Besides the liability protection, the Limited Liability Company provides several other benefits over the sole proprietorship, general partnership, and corporation because of the multiple tax options, ease of administration, and management flexibility.
Steps to Form a West Virginia LLC
While it can be intimidating to form an LLC for the first time, with a little research and patience, you can learn how to form an LLC in West Virginia without an attorney.
Let’s break down the steps to complete the West Virginia LLC formation process.
Total Time: 10 minutes
Step 1: Choose a Name for the LLC
The first step in forming a West Virginia Limited Liability Company is to make sure the name you want is available.
It’s critical to do a name search before registering an LLC name, as the name of each LLC must be distinguishable from other entity names registered in the state of West Virginia. The West Virginia Secretary of State makes it easy to search and verify if your LLC name is available. Here is more information on how to search available West Virginia LLC names.
In addition to the name being unique, the entity designator (identifier used at the end of the business name) must be either:
– Limited Liability Company
– Ltd. Liability Company
– Ltd. Liability Co.
– Limited Company
– Ltd. Company
– Ltd. Co.
A comma may be used after the business name and before the end of the name. “Cowboy Cleaners LLC” and “Cowboy Cleaners, LLC” are both acceptable.

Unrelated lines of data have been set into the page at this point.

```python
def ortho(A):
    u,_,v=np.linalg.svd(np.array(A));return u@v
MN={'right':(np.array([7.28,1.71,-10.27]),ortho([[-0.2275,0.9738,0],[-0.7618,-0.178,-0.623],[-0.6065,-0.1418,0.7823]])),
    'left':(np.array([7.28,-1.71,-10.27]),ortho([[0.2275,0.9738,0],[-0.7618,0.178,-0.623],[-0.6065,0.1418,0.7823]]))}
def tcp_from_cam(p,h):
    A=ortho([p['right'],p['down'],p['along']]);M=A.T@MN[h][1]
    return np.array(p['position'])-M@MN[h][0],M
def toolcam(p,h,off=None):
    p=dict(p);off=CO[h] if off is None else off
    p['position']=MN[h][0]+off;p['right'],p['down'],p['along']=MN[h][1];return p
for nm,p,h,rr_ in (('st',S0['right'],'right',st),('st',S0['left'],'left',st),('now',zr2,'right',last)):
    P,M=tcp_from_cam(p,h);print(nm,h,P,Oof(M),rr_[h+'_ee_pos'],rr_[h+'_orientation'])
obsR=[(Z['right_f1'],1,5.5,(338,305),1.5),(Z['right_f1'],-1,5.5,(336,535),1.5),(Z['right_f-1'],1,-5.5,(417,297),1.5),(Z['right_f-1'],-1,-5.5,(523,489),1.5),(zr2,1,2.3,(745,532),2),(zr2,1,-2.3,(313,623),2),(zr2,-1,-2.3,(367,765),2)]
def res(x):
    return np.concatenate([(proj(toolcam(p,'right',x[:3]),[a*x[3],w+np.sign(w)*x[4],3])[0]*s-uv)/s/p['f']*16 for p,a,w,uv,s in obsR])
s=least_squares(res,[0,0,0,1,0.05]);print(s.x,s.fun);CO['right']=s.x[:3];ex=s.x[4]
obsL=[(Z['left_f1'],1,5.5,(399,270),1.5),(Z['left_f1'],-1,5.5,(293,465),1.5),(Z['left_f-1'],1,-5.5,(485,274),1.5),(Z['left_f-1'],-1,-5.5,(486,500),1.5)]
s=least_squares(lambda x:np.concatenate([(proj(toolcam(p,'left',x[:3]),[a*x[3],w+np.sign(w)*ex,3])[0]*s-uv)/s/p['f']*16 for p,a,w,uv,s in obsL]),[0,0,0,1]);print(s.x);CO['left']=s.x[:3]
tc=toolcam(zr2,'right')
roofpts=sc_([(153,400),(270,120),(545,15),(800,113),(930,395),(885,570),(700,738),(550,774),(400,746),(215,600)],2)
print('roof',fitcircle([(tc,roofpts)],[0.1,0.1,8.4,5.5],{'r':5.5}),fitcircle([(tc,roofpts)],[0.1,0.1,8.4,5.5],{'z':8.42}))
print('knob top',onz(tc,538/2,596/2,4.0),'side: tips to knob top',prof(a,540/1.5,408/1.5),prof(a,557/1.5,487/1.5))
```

If there is an LLC name you want to use, but you are not ready to register the LLC, you can file the Application for Name Reservation. The name reservation filing fee is $15 and will hold a name for up to 120 days.
If you plan to use a different name from the one that you register (perhaps you want to run multiple businesses under the LLC), you can use a trade name (sometimes referred to as a fictitious business name, assumed name, DBA, or Doing Business As name). File the Trade Name Reservation form along with the fee of $25 with the Secretary of State.
Before settling on a name, you may want to do a domain name search to try and match your business name and website address.
Step 2: Appoint a West Virginia Registered Agent (optional)
In most states, a Registered Agent is required by all LLCs; however, in West Virginia, it is optional.
A Registered Agent acts as a central point of contact to receive legal documents, tax notices, summons, subpoenas, etc., on behalf of the LLC (referred to as an agent for service of process).
The basic requirements to be a Registered Agent in West Virginia include:
– The agent must be a West Virginia resident at least 18 years of age or a commercial Registered Agent service with a registered office in the state.
– The agent must have a physical address in the state (PO Boxes aren’t allowed).
– The agent must generally be available during normal business hours at the address provided to receive service of process.
Learn more about the requirements for a Registered Agent in West Virginia
Any individual meeting the requirements can be the agent; however, the agent’s name and address becomes public record, and with that comes a loss of privacy. This is more important for some entrepreneurs, especially when doing business from home or still employed. Hiring a company like Northwest Registered Agent to be the Registered Agent will reduce unwanted phone calls and mailings.
Step 3: File the West Virginia Articles of Organization
The paperwork to officially create an LLC in West Virginia is called the Articles of Organization. To submit the paperwork, either file online on the West Virginia Secretary of State’s website or download and mail the Articles of Organization (Form LLD-1)
When filling out the Articles of Organization, a few sections and terms can be confusing. Let’s go over a few of these sections to help get your LLC started right.
Type of LLC – Choose whether the business is a regular LLC (most common) or PLLC (Professional LLC). A Professional LLC is an LLC that provides a service that requires licensing in West Virginia. See West Virginia Licenses and Permits for more information on which services require licensing.
If your business is licensed, be sure to attach the Verification of Eligibility proving licensure.
Principal Office Address – In this section, enter the street address, city, state, and zip code of the initial principal office. This address can be the LLC’s physical address, or the address where the business records are stored. This does not need to be an address in West Virginia, but you may not use a PO Box for the designated office.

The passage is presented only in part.